If you would rather not provision and operate the backing infrastructure yourself, Catalyst also offers managed services for Pub/Sub, Key/Value, and the Workflow Store. The application-side API is identical either way; only the component declaration changes.

Component lifecycle

Every component moves through three roles:

  • Define. The spec names what the component connects to and how. A type value (for example state.postgresql, pubsub.kafka, secretstores.hashicorp.vault) selects the integration; the rest of the spec carries the connection details and options that integration needs.
  • Scope. The spec lists the App IDs that are allowed to use the component. A component with no listed App IDs is unusable.
  • Bind. At runtime, when a scoped App ID calls a Dapr building-block API, Catalyst resolves the call to the defined component and forwards the request to the backing infrastructure.

Project scoping

Components are project-scoped resources. A component declared in one project is not visible to App IDs in any other project. Projects are the unit of isolation for components, App IDs, and managed services alike. To run the same logical workload across two projects (for example, staging and production), you declare the component twice, once per project, typically with different backing infrastructure behind each.

Scoping to App IDs

The scopes field on a component lists the App IDs that may use it. Scoping serves three purposes:

  • Access control. An App ID that is not listed cannot read from or write to the component, even within the same project.
  • Multi-tenancy. Different App IDs in the same project can point at different infrastructure instances of the same component type (for example, two separate Postgres databases, each scoped to one App ID).
  • Isolation.

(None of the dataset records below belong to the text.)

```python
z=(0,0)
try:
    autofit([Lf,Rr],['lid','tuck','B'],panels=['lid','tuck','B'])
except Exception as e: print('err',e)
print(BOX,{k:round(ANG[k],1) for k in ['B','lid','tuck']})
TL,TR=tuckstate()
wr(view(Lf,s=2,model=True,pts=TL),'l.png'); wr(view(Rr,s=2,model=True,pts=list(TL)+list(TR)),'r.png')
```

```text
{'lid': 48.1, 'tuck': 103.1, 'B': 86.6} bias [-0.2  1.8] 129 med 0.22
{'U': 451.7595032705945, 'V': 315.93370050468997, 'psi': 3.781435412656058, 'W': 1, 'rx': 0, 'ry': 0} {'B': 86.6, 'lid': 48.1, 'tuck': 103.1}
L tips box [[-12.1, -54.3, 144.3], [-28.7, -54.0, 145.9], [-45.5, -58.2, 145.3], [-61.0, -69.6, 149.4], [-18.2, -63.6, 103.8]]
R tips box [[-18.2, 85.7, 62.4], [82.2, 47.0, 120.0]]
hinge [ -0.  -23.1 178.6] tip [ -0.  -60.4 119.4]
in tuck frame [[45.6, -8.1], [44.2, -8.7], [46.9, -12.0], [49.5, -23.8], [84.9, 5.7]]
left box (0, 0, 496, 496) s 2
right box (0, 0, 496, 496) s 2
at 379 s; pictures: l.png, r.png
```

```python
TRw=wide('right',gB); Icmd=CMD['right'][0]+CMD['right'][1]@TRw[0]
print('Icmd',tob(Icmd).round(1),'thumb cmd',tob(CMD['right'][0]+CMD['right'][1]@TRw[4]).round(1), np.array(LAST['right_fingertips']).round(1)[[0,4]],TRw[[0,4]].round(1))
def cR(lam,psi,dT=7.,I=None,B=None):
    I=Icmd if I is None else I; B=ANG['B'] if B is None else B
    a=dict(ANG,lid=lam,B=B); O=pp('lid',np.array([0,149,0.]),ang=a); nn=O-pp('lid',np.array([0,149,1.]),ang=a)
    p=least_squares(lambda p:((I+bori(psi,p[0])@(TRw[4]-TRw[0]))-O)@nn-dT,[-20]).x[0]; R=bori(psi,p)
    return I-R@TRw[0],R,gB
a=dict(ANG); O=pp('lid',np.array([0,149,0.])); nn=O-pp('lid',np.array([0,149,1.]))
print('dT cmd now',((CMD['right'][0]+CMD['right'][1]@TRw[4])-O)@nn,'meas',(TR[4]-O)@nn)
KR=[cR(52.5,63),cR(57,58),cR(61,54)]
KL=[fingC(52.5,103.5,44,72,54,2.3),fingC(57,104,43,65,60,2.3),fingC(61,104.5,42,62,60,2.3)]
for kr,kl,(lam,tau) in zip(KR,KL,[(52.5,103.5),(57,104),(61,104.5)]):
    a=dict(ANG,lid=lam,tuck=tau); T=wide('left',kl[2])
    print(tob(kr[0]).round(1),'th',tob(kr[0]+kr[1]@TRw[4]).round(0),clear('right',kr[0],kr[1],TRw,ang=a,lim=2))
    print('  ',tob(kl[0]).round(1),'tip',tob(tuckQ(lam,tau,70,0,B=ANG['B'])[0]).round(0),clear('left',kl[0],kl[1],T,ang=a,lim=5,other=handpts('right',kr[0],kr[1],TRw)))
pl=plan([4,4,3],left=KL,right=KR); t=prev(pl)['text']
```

Sensitive backing infrastructure (a billing database, a secret store) can be kept reachable only by the workloads that need it.

Managed services interact with scopes differently. Enabling Managed Pub/Sub or Managed KV provisions a real component (named pubsub or kvstore) whose scopes field defaults to empty, which is interpreted as every App ID in the project; you can restrict that later through the same component-update flow as any BYO component. The Managed Workflow Store is the exception: it is wired implicitly and is not exposed as a scopable component.

Secret resolution and credentials

Most components carry credentials in their spec: a connection string, an API token, or a private key. Catalyst always handles those through a built-in managed secret store, and you can optionally point it at your own.

Transparent secret extraction. When you create a component, Catalyst inspects the spec against the Dapr component schema for that type. Fields the schema marks as sensitive (passwords, tokens, connection strings) are automatically extracted into a Catalyst-managed secret store before the spec is persisted. Plaintext credentials never land in the control-plane database; the stored spec carries references to the secret store instead. The CLI, console, and diagrid apply flows behave identically.

Bring-your-own secret store. If you already keep credentials in HashiCorp Vault, AWS Secrets Manager, Azure Key Vault, or another secret backend, you can declare it as a secretstores component and reference its keys from other components' specs. Catalyst resolves the reference at runtime through your secret store instead of its own. This is additive to the built-in managed store, not a replacement: the two can coexist within a project.

Operational details (rotation, the per-secret-store metadata, and how to migrate from one approach to the other) live in Manage secrets.

Resiliency at the component boundary

Timeouts, retries, and circuit breakers attach to the edge between an App ID and a component. Catalyst enforces these policies in the runtime, so application code does not have to implement them. See Policies for the concept and diagrid resiliency for the spec.

The supported catalog

Catalyst supports the full set of Dapr components: state stores, pub/sub brokers, bindings, secret stores, configuration stores, conversation providers, and HTTP middleware. The exhaustive list, including the required and optional metadata fields for each type, is in the Components reference.